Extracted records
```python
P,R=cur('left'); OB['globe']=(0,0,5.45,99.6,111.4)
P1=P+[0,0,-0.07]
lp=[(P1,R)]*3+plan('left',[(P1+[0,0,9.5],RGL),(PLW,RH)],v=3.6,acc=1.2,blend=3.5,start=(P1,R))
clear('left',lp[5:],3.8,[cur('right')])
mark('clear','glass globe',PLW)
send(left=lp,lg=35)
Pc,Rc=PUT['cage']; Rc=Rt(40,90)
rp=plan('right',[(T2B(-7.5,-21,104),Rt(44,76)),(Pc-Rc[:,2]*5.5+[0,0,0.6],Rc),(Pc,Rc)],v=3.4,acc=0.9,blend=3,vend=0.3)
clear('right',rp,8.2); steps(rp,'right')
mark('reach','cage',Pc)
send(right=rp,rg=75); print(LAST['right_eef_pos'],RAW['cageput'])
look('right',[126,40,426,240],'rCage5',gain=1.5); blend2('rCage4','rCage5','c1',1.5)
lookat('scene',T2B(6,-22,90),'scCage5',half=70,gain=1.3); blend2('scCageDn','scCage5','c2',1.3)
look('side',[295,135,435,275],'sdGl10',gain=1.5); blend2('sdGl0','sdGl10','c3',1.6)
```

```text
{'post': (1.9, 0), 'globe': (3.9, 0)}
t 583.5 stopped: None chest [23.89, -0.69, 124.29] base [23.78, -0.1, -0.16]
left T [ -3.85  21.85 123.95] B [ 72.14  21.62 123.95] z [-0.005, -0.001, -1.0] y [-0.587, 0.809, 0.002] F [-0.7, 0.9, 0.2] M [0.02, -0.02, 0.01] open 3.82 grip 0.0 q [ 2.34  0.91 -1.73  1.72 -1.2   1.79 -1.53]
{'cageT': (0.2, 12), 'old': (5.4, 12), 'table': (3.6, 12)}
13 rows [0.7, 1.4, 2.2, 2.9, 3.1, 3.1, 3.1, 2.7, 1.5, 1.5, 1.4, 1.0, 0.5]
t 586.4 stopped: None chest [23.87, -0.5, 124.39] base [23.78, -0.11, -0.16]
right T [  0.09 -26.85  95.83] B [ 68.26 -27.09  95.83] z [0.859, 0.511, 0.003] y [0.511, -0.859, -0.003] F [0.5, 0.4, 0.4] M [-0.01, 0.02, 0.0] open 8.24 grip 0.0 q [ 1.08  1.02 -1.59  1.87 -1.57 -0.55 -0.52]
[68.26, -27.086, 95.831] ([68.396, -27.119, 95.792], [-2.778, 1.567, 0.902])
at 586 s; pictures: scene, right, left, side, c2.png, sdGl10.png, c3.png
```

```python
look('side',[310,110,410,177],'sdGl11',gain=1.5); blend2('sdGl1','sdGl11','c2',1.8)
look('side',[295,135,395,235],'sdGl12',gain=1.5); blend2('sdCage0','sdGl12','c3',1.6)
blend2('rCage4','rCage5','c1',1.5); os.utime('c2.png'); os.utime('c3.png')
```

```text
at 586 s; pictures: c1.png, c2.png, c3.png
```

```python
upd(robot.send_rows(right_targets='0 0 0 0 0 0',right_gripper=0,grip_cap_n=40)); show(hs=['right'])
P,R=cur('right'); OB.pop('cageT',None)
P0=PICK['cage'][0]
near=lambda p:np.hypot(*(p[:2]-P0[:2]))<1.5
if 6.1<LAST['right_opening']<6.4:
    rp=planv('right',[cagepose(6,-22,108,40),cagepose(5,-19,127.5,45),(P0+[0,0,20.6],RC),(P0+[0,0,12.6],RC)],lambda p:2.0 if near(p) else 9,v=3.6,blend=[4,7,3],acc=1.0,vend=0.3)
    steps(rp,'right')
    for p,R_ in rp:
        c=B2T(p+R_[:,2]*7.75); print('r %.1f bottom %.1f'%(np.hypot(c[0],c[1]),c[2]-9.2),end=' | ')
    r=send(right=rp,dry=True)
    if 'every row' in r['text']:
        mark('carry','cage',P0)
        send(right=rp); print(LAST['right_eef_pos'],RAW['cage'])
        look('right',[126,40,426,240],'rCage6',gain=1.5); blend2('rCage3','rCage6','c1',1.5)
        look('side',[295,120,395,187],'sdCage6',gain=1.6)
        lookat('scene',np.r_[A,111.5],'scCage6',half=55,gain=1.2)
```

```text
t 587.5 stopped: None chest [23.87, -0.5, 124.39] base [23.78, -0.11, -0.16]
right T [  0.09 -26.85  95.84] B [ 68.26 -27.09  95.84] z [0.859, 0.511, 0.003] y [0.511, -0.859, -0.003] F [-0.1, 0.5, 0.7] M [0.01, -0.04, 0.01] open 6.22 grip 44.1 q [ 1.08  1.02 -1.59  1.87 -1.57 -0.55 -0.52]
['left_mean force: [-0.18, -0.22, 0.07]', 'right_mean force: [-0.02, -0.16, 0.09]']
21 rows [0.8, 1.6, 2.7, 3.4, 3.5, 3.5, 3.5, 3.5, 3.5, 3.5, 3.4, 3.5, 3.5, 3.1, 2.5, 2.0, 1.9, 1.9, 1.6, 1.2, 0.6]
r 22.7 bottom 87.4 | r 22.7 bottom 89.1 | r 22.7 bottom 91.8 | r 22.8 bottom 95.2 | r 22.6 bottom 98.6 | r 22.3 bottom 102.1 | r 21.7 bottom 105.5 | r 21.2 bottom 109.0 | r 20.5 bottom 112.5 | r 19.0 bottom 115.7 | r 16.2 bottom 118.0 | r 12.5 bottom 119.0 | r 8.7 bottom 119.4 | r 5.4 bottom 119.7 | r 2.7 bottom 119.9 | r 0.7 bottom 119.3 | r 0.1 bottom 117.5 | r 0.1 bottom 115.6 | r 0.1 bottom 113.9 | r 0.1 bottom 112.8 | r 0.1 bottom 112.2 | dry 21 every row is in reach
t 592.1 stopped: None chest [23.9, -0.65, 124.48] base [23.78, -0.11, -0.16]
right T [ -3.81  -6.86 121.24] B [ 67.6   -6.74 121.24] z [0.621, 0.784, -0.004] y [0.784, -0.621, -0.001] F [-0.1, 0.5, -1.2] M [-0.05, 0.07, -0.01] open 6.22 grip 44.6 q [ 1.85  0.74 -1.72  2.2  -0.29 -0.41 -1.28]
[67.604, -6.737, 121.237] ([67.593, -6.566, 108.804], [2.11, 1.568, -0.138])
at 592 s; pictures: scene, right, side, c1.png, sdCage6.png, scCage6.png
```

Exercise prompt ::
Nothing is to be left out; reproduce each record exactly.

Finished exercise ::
```python
P,R=cur('left'); OB['globe']=(0,0,5.45,99.6,111.4)
P1=P+[0,0,-0.07]
lp=[(P1,R)]*3+plan('left',[(P1+[0,0,9.5],RGL),(PLW,RH)],v=3.6,acc=1.2,blend=3.5,start=(P1,R))
clear('left',lp[5:],3.8,[cur('right')])
mark('clear','glass globe',PLW)
send(left=lp,lg=35)
Pc,Rc=PUT['cage']; Rc=Rt(40,90)
rp=plan('right',[(T2B(-7.5,-21,104),Rt(44,76)),(Pc-Rc[:,2]*5.5+[0,0,0.6],Rc),(Pc,Rc)],v=3.4,acc=0.9,blend=3,vend=0.3)
clear('right',rp,8.2); steps(rp,'right')
mark('reach','cage',Pc)
send(right=rp,rg=75); print(LAST['right_eef_pos'],RAW['cageput'])
look('right',[126,40,426,240],'rCage5',gain=1.5); blend2('rCage4','rCage5','c1',1.5)
lookat('scene',T2B(6,-22,90),'scCage5',half=70,gain=1.3); blend2('scCageDn','scCage5','c2',1.3)
look('side',[295,135,435,275],'sdGl10',gain=1.5); blend2('sdGl0','sdGl10','c3',1.6)
```

```text
{'post': (1.9, 0), 'globe': (3.9, 0)}
t 583.5 stopped: None chest [23.89, -0.69, 124.29] base [23.78, -0.1, -0.16]
left T [ -3.85  21.85 123.95] B [ 72.14  21.62 123.95] z [-0.005, -0.001, -1.0] y [-0.587, 0.809, 0.002] F [-0.7, 0.9, 0.2] M [0.02, -0.02, 0.01] open 3.82 grip 0.0 q [ 2.34  0.91 -1.73  1.72 -1.2   1.79 -1.53]
{'cageT': (0.2, 12), 'old': (5.4, 12), 'table': (3.6, 12)}
13 rows [0.7, 1.4, 2.2, 2.9, 3.1, 3.1, 3.1, 2.7, 1.5, 1.5, 1.4, 1.0, 0.5]
t 586.4 stopped: None chest [23.87, -0.5, 124.39] base [23.78, -0.11, -0.16]
right T [  0.09 -26.85  95.83] B [ 68.26 -27.09  95.83] z [0.859, 0.511, 0.003] y [0.511, -0.859, -0.003] F [0.5, 0.4, 0.4] M [-0.01, 0.02, 0.0] open 8.24 grip 0.0 q [ 1.08  1.02 -1.59  1.87 -1.57 -0.55 -0.52]
[68.26, -27.086, 95.831] ([68.396, -27.119, 95.792], [-2.778, 1.567, 0.902])
at 586 s; pictures: scene, right, left, side, c2.png, sdGl10.png, c3.png
```

```python
look('side',[310,110,410,177],'sdGl11',gain=1.5); blend2('sdGl1','sdGl11','c2',1.8)
look('side',[295,135,395,235],'sdGl12',gain=1.5); blend2('sdCage0','sdGl12','c3',1.6)
blend2('rCage4','rCage5','c1',1.5); os.utime('c2.png'); os.utime('c3.png')
```

```text
at 586 s; pictures: c1.png, c2.png, c3.png
```

```python
upd(robot.send_rows(right_targets='0 0 0 0 0 0',right_gripper=0,grip_cap_n=40)); show(hs=['right'])
P,R=cur('right'); OB.pop('cageT',None)
P0=PICK['cage'][0]
near=lambda p:np.hypot(*(p[:2]-P0[:2]))<1.5
if 6.1<LAST['right_opening']<6.4:
    rp=planv('right',[cagepose(6,-22,108,40),cagepose(5,-19,127.5,45),(P0+[0,0,20.6],RC),(P0+[0,0,12.6],RC)],lambda p:2.0 if near(p) else 9,v=3.6,blend=[4,7,3],acc=1.0,vend=0.3)
    steps(rp,'right')
    for p,R_ in rp:
        c=B2T(p+R_[:,2]*7.75); print('r %.1f bottom %.1f'%(np.hypot(c[0],c[1]),c[2]-9.2),end=' | ')
    r=send(right=rp,dry=True)
    if 'every row' in r['text']:
        mark('carry','cage',P0)
        send(right=rp); print(LAST['right_eef_pos'],RAW['cage'])
        look('right',[126,40,426,240],'rCage6',gain=1.5); blend2('rCage3','rCage6','c1',1.5)
        look('side',[295,120,395,187],'sdCage6',gain=1.6)
        lookat('scene',np.r_[A,111.5],'scCage6',half=55,gain=1.2)
```

```text
t 587.5 stopped: None chest [23.87, -0.5, 124.39] base [23.78, -0.11, -0.16]
right T [  0.09 -26.85  95.84] B [ 68.26 -27.09  95.84] z [0.859, 0.511, 0.003] y [0.511, -0.859, -0.003] F [-0.1, 0.5, 0.7] M [0.01, -0.04, 0.01] open 6.22 grip 44.1 q [ 1.08  1.02 -1.59  1.87 -1.57 -0.55 -0.52]
['left_mean force: [-0.18, -0.22, 0.07]', 'right_mean force: [-0.02, -0.16, 0.09]']
21 rows [0.8, 1.6, 2.7, 3.4, 3.5, 3.5, 3.5, 3.5, 3.5, 3.5, 3.4, 3.5, 3.5, 3.1, 2.5, 2.0, 1.9, 1.9, 1.6, 1.2, 0.6]
r 22.7 bottom 87.4 | r 22.7 bottom 89.1 | r 22.7 bottom 91.8 | r 22.8 bottom 95.2 | r 22.6 bottom 98.6 | r 22.3 bottom 102.1 | r 21.7 bottom 105.5 | r 21.2 bottom 109.0 | r 20.5 bottom 112.5 | r 19.0 bottom 115.7 | r 16.2 bottom 118.0 | r 12.5 bottom 119.0 | r 8.7 bottom 119.4 | r 5.4 bottom 119.7 | r 2.7 bottom 119.9 | r 0.7 bottom 119.3 | r 0.1 bottom 117.5 | r 0.1 bottom 115.6 | r 0.1 bottom 113.9 | r 0.1 bottom 112.8 | r 0.1 bottom 112.2 | dry 21 every row is in reach
t 592.1 stopped: None chest [23.9, -0.65, 124.48] base [23.78, -0.11, -0.16]
right T [ -3.81  -6.86 121.24] B [ 67.6   -6.74 121.24] z [0.621, 0.784, -0.004] y [0.784, -0.621, -0.001] F [-0.1, 0.5, -1.2] M [-0.05, 0.07, -0.01] open 6.22 grip 44.6 q [ 1.85  0.74 -1.72  2.2  -0.29 -0.41 -1.28]
[67.604, -6.737, 121.237] ([67.593, -6.566, 108.804], [2.11, 1.568, -0.138])
at 592 s; pictures: scene, right, side, c1.png, sdCage6.png, scCage6.png
```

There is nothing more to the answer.